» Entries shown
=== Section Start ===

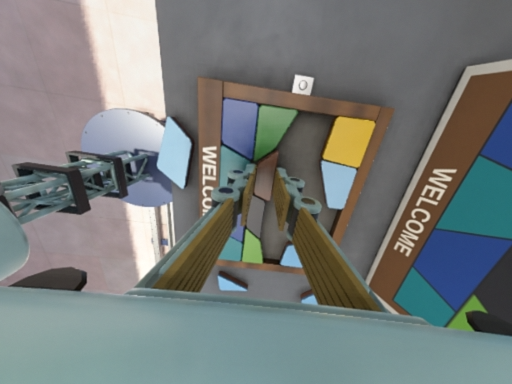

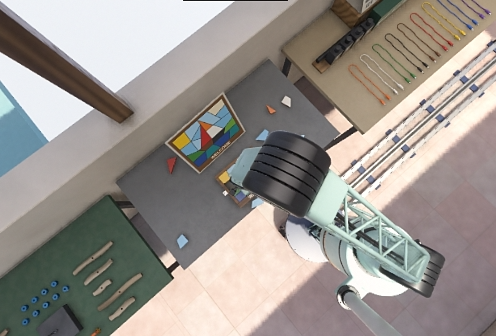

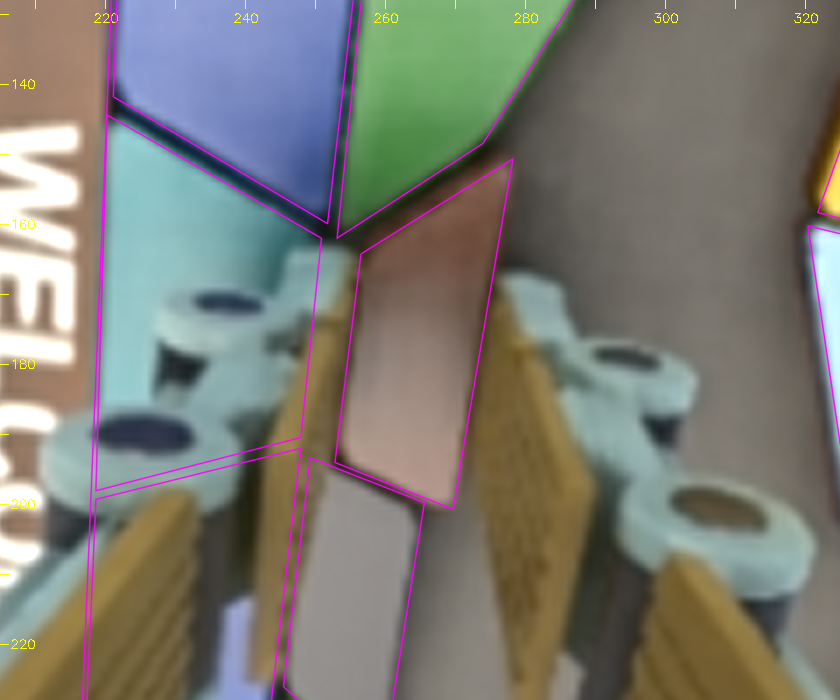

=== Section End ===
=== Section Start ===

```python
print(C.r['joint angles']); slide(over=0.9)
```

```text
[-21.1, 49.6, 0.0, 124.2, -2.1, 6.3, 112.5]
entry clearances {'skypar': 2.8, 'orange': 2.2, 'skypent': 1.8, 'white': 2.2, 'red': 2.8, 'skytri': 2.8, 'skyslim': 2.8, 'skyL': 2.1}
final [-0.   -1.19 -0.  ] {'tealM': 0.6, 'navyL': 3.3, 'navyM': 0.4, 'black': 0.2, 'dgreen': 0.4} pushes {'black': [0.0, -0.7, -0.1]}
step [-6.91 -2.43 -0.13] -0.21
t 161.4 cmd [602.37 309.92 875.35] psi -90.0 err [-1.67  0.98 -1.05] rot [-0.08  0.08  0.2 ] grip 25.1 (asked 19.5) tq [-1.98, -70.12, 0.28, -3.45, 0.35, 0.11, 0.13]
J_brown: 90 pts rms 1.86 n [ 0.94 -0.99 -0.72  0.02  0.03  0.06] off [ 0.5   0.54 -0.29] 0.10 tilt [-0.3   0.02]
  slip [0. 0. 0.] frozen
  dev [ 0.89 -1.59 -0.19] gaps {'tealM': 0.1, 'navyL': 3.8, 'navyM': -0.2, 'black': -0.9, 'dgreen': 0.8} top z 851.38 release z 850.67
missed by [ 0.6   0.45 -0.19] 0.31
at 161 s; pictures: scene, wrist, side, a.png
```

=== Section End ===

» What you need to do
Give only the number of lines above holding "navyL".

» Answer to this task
2